The eyes of the cycling world will be on Yorkshire for the start of the Tour de France next week. However, amid all the yellow-and-polka-dot-painted ceremony will be one innovation I believe should be of concern to fans.
On Thursday, two days before stage one rolls out from Leeds, the team presentation will be held. This is traditionally a free event and usually takes place in a town square or other public space. However, the organizers of the Grand Depart in Yorkshire are holding it in Leeds’ newest entertainment venue — the 13,000-capacity First Direct Arena — and are charging fans £50 to £85 (US$85 to US$144) for tickets.
When originally announced in April, the news caused headlines in the local press and a backlash from cycling fans on social media, with comments such as “rip-off Britain,” “disgraceful” and “shameful.”
The event still has not sold out, though ticket sales remain “strong” according to the organizers, who say the event “could be a blueprint for future hosts of the Tour de France.”
This should send a shiver down the spine of cycling fans: Last year’s Tour team presentation against the stunning backdrop of Porto Vecchio Harbor in Corsica might have been the last free event of its kind.
The only previous time in recent history when fans have had to pay to attend a team presentation was in 2011, when the event was held inside a French theme park and fans had to pay the standard admission charge.
Yorkshire’s decision contrasts with Northern Ireland, where thousands of fans enjoyed free entry to the Giro d’Italia team presentation in front of Belfast City Hall last month.
“We always planned to offer free access as it’s the culture for this event,” event organizer Gerry Copeland said.

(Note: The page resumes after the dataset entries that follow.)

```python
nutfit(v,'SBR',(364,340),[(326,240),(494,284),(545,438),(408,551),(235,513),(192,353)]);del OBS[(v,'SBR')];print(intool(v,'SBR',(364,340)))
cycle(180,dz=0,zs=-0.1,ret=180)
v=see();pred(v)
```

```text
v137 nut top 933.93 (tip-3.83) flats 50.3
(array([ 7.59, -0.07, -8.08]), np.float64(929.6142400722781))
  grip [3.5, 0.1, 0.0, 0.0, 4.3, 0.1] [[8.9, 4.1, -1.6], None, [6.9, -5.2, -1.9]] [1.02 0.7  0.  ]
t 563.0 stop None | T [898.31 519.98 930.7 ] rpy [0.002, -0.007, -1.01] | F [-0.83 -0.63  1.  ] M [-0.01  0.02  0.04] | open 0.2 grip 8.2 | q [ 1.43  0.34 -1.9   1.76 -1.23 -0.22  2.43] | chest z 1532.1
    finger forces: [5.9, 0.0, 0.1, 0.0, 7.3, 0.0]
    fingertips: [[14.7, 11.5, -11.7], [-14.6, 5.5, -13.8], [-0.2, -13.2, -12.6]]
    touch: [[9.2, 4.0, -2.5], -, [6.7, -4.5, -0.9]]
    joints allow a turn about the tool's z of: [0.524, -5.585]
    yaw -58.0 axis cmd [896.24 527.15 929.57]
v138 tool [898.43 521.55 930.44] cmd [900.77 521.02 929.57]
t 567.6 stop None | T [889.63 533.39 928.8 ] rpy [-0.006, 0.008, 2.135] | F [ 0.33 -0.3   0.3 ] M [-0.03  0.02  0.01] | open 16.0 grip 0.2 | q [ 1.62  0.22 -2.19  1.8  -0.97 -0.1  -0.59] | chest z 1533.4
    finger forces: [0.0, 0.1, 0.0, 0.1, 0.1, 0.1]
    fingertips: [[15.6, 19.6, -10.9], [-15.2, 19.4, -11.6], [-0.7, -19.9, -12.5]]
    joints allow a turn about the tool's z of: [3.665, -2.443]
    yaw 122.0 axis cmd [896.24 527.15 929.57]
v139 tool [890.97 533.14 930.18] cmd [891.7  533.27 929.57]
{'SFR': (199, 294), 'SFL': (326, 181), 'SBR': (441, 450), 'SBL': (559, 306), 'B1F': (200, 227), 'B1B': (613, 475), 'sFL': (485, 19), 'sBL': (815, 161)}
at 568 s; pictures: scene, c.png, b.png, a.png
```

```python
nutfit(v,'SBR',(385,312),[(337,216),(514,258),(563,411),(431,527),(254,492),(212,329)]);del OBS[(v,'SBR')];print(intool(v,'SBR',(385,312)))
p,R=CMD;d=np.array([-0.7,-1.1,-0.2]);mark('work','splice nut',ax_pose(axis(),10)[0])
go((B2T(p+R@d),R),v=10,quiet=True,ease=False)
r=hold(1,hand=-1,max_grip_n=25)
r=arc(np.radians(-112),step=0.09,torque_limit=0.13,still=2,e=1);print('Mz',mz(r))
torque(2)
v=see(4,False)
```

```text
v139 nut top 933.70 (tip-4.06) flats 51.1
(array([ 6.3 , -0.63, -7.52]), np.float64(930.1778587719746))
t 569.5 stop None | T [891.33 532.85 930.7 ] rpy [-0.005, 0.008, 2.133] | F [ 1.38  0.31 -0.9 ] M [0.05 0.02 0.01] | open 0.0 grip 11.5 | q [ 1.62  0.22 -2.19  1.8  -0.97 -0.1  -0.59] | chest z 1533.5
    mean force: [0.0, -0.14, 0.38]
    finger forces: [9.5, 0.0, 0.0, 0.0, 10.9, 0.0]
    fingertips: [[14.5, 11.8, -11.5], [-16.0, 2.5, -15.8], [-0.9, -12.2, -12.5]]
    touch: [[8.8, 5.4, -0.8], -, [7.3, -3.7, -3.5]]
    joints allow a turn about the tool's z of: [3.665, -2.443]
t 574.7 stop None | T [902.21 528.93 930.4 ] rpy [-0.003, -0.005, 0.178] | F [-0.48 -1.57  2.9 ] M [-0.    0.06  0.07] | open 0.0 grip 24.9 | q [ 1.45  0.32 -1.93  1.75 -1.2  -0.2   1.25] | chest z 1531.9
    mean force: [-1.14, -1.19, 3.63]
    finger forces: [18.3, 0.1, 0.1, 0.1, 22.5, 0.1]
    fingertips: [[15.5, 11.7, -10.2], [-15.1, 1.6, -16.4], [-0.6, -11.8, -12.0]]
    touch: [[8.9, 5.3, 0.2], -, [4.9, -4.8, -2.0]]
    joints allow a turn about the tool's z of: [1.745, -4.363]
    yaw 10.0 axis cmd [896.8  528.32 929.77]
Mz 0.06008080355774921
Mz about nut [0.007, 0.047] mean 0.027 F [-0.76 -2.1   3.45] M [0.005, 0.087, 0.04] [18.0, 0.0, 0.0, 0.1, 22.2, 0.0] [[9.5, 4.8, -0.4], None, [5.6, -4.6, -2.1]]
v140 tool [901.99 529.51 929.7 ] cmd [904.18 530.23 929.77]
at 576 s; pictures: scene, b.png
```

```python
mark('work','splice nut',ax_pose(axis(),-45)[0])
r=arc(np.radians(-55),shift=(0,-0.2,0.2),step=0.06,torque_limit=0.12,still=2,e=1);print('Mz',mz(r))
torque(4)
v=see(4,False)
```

Philip McDonald, senior sports lecturer at Leeds Trinity University, believes any “legacy benefits” from Yorkshire’s hosting of the Grand Depart have been undermined by the decision to charge fans.
“The price range is not likely to be affordable for many of those the event is supposed to ‘inspire.’ The traditional format allowed young fans to get up close to the riders and see them in the flesh. This attempt to produce a spectacular event is no doubt well intended but in my view will actually make the teams more remote,” McDonald said.
Andrew Denton, spokesman for the Yorkshire Grand Depart organizers, says the team presentation is “not-for-profit” and had been organized “with the blessing of the Amaury Sport Organisation” (ASO), the owners of the Tour.
“Yes we have public spaces [in Leeds], but we also have the best new entertainment venue in the world and when we discussed our ideas with ASO and got their approval we pressed ahead with our plans to add a new chapter to the history of the Tour,” Denton said. “This is a new world for cycling, its popularity is at record levels, and we are unapologetic for trying to celebrate that popularity with a not-for-profit event that raises the bar for everyone involved, including the fans.”
This “raising of the bar” is to include performances from Yorkshire artists, including Britpop veterans Embrace and Girls Aloud singer Kimberley Walsh.
The “not-for-profit” line strikes me as disingenuous. Total investment for the Grand Depart — which is to see two stages in Yorkshire and a third finish in London — will amount to about £27 million, a BBC report said. However, when the Tour started in London in 2007 and included two stages, it brought in an estimated £88 million to the local economy. Other cities hosting the Grand Depart have reported similar returns on their investments over the years. And, with the exception of 2011, they achieved that without having to charge fans to attend the Tour’s traditional curtain-raiser.
Some fans have described Yorkshire’s decision as the thin end of the wedge. I would argue that it is nearer to the fat end. For me, the thin end of the wedge came two years ago during the London Olympics, when organizers charged fans up to £15 to stand on the side of the road to watch the road race go up Box Hill in Surrey.
Their argument was that it was to cover the cost of an environmental impact survey. Yet, with the greatest respect to the straw belle moths and brown hairstreak butterflies of Box Hill, the indigenous wildlife of various national parks in the Alps, Pyrenees and Dolomites has remained largely undisturbed by the annual incursion of thousands of fans during the tours of France, Spain and Italy (As turned out to be the case at Box Hill).
My fear is that Yorkshire’s Grand Depart could leave behind an unintended legacy — that of a once egalitarian, easily accessible sport being turned into a shameless money-spinner. Am I alone in thinking the next step could be turnstiles on the Tour of Britain?